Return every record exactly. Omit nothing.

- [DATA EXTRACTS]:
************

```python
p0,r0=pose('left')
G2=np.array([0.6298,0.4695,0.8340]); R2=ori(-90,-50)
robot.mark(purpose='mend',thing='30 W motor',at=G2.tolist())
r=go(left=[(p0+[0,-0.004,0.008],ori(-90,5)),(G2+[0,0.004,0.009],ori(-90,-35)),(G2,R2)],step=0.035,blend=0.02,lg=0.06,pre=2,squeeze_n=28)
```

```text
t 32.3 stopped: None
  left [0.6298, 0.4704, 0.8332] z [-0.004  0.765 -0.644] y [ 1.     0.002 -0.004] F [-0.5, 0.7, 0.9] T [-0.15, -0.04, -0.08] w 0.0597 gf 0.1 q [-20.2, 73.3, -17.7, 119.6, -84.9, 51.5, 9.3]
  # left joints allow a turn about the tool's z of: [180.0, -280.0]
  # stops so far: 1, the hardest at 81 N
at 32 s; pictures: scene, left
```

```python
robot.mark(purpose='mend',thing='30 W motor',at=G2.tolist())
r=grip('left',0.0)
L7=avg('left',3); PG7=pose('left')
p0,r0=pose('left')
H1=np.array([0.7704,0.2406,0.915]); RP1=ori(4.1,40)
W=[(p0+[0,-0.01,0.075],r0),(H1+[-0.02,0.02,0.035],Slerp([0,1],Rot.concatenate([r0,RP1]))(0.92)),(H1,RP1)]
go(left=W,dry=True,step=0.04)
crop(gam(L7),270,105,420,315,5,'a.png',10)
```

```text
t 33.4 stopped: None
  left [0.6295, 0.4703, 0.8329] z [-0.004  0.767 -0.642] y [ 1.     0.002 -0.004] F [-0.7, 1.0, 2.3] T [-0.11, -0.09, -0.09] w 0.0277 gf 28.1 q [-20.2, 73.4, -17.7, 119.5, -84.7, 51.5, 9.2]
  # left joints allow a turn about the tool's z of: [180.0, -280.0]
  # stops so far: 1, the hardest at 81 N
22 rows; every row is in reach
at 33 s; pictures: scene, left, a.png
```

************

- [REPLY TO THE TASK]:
```python
p0,r0=pose('left')
G2=np.array([0.6298,0.4695,0.8340]); R2=ori(-90,-50)
robot.mark(purpose='mend',thing='30 W motor',at=G2.tolist())
r=go(left=[(p0+[0,-0.004,0.008],ori(-90,5)),(G2+[0,0.004,0.009],ori(-90,-35)),(G2,R2)],step=0.035,blend=0.02,lg=0.06,pre=2,squeeze_n=28)
```

```text
t 32.3 stopped: None
  left [0.6298, 0.4704, 0.8332] z [-0.004  0.765 -0.644] y [ 1.     0.002 -0.004] F [-0.5, 0.7, 0.9] T [-0.15, -0.04, -0.08] w 0.0597 gf 0.1 q [-20.2, 73.3, -17.7, 119.6, -84.9, 51.5, 9.3]
  # left joints allow a turn about the tool's z of: [180.0, -280.0]
  # stops so far: 1, the hardest at 81 N
at 32 s; pictures: scene, left
```

```python
robot.mark(purpose='mend',thing='30 W motor',at=G2.tolist())
r=grip('left',0.0)
L7=avg('left',3); PG7=pose('left')
p0,r0=pose('left')
H1=np.array([0.7704,0.2406,0.915]); RP1=ori(4.1,40)
W=[(p0+[0,-0.01,0.075],r0),(H1+[-0.02,0.02,0.035],Slerp([0,1],Rot.concatenate([r0,RP1]))(0.92)),(H1,RP1)]
go(left=W,dry=True,step=0.04)
crop(gam(L7),270,105,420,315,5,'a.png',10)
```

```text
t 33.4 stopped: None
  left [0.6295, 0.4703, 0.8329] z [-0.004  0.767 -0.642] y [ 1.     0.002 -0.004] F [-0.7, 1.0, 2.3] T [-0.11, -0.09, -0.09] w 0.0277 gf 28.1 q [-20.2, 73.4, -17.7, 119.5, -84.7, 51.5, 9.2]
  # left joints allow a turn about the tool's z of: [180.0, -280.0]
  # stops so far: 1, the hardest at 81 N
22 rows; every row is in reach
at 33 s; pictures: scene, left, a.png
```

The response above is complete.